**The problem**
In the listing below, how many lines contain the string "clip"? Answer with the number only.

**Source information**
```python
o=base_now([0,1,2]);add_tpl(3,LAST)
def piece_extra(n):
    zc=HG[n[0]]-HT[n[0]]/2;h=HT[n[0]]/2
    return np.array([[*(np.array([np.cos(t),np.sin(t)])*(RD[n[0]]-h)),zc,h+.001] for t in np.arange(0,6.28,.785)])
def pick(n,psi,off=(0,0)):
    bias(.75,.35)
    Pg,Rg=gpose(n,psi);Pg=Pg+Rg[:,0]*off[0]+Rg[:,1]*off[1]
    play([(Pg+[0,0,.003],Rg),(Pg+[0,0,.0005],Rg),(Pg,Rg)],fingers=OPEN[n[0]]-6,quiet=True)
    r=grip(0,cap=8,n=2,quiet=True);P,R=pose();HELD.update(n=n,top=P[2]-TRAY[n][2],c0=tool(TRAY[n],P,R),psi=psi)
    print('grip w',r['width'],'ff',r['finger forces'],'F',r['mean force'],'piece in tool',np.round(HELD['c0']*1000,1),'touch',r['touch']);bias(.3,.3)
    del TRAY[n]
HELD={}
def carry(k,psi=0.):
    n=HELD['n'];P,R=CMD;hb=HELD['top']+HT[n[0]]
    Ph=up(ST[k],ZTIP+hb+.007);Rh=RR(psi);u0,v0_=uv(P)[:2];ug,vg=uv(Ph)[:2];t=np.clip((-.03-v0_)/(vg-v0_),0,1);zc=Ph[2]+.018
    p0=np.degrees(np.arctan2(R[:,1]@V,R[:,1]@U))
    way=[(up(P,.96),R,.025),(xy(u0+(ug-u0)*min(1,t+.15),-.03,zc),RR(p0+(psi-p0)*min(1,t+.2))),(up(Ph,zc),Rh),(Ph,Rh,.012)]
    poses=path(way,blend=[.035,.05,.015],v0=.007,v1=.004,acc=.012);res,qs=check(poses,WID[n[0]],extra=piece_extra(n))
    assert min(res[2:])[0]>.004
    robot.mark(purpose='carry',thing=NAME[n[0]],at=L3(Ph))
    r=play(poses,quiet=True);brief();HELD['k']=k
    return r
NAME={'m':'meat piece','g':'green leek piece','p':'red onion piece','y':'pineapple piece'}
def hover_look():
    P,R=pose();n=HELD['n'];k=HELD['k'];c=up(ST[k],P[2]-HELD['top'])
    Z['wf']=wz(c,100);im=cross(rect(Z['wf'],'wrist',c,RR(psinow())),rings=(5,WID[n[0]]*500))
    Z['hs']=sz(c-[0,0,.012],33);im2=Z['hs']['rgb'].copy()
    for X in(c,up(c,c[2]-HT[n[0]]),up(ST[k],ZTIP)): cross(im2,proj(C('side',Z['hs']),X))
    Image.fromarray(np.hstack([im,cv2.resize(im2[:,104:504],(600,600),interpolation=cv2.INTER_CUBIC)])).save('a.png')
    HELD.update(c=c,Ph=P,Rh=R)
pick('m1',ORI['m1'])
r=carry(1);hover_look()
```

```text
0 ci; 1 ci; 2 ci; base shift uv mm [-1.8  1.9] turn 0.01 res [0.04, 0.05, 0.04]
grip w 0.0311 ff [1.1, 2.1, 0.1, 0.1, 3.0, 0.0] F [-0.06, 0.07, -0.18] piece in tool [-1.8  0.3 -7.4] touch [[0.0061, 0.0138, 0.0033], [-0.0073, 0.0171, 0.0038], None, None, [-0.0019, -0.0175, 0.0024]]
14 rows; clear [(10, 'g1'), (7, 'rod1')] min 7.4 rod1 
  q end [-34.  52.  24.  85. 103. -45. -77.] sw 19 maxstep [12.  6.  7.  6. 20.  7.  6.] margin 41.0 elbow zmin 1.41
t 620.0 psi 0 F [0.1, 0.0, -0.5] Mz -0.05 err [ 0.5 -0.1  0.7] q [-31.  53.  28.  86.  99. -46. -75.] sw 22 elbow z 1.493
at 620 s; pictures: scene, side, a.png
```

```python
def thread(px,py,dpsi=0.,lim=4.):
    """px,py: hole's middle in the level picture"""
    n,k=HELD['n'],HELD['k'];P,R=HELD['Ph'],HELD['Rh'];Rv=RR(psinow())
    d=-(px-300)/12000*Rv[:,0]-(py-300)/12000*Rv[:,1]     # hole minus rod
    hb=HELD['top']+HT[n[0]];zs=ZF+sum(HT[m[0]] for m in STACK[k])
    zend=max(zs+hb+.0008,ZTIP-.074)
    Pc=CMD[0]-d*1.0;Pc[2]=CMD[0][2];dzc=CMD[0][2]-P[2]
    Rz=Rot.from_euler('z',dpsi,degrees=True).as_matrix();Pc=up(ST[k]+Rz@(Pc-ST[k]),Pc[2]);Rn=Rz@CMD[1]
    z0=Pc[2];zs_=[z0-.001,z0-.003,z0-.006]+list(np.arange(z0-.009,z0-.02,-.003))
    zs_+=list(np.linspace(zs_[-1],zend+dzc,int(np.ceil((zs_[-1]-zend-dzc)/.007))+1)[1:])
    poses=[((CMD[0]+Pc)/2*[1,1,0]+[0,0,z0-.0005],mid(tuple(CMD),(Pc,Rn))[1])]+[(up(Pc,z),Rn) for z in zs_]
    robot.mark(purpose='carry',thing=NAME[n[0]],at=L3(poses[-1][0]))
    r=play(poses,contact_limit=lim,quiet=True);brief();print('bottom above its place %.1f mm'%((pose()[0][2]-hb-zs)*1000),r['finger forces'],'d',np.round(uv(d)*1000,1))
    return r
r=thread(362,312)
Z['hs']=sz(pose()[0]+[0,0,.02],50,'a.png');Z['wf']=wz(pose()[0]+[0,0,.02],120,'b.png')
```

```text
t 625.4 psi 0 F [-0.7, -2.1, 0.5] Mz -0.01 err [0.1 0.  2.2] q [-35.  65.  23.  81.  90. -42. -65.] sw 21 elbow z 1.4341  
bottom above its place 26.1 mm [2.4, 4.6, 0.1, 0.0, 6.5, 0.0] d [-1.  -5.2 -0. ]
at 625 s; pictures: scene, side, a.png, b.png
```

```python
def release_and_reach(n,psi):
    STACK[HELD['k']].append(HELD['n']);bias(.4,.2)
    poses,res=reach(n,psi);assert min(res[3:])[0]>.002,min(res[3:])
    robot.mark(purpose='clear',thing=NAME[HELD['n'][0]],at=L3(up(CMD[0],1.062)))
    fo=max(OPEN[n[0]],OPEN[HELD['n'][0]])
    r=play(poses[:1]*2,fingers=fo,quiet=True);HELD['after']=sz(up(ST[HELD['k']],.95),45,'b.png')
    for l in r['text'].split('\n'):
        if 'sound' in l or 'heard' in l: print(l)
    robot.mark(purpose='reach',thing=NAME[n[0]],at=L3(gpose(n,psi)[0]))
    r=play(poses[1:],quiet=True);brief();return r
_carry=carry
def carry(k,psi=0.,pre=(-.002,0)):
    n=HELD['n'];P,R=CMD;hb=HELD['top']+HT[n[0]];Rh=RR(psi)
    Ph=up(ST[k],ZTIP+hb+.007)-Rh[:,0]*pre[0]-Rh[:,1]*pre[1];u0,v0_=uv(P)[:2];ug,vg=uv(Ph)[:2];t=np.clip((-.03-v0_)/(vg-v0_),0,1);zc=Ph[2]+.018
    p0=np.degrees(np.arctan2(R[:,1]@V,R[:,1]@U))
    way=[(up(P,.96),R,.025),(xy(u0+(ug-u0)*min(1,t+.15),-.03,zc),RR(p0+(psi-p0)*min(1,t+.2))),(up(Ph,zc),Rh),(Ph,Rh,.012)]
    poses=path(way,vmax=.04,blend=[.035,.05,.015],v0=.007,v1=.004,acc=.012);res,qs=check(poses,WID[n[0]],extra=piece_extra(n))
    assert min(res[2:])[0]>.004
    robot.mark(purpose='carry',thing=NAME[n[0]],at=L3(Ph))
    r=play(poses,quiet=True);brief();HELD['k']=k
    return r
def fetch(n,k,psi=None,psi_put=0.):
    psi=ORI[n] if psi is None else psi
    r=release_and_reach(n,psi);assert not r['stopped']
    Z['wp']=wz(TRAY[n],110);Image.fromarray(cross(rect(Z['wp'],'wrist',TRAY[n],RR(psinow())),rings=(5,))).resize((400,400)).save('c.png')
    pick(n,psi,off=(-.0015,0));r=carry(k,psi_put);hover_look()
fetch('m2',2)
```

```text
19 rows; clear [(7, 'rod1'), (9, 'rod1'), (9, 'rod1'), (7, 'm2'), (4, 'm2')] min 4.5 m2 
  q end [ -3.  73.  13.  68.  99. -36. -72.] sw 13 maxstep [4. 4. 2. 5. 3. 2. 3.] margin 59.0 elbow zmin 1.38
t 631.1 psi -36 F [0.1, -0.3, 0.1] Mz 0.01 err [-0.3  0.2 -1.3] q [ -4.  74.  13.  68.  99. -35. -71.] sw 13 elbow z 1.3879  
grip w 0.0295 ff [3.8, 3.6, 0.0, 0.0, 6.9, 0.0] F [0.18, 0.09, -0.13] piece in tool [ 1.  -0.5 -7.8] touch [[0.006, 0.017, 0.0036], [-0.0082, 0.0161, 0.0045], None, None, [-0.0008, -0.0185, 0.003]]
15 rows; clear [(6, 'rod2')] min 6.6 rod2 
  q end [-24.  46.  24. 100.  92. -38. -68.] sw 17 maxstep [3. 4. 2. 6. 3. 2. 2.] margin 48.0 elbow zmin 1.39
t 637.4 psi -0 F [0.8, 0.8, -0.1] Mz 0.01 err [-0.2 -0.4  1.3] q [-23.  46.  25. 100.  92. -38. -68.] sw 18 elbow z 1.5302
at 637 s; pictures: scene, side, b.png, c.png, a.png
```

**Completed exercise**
2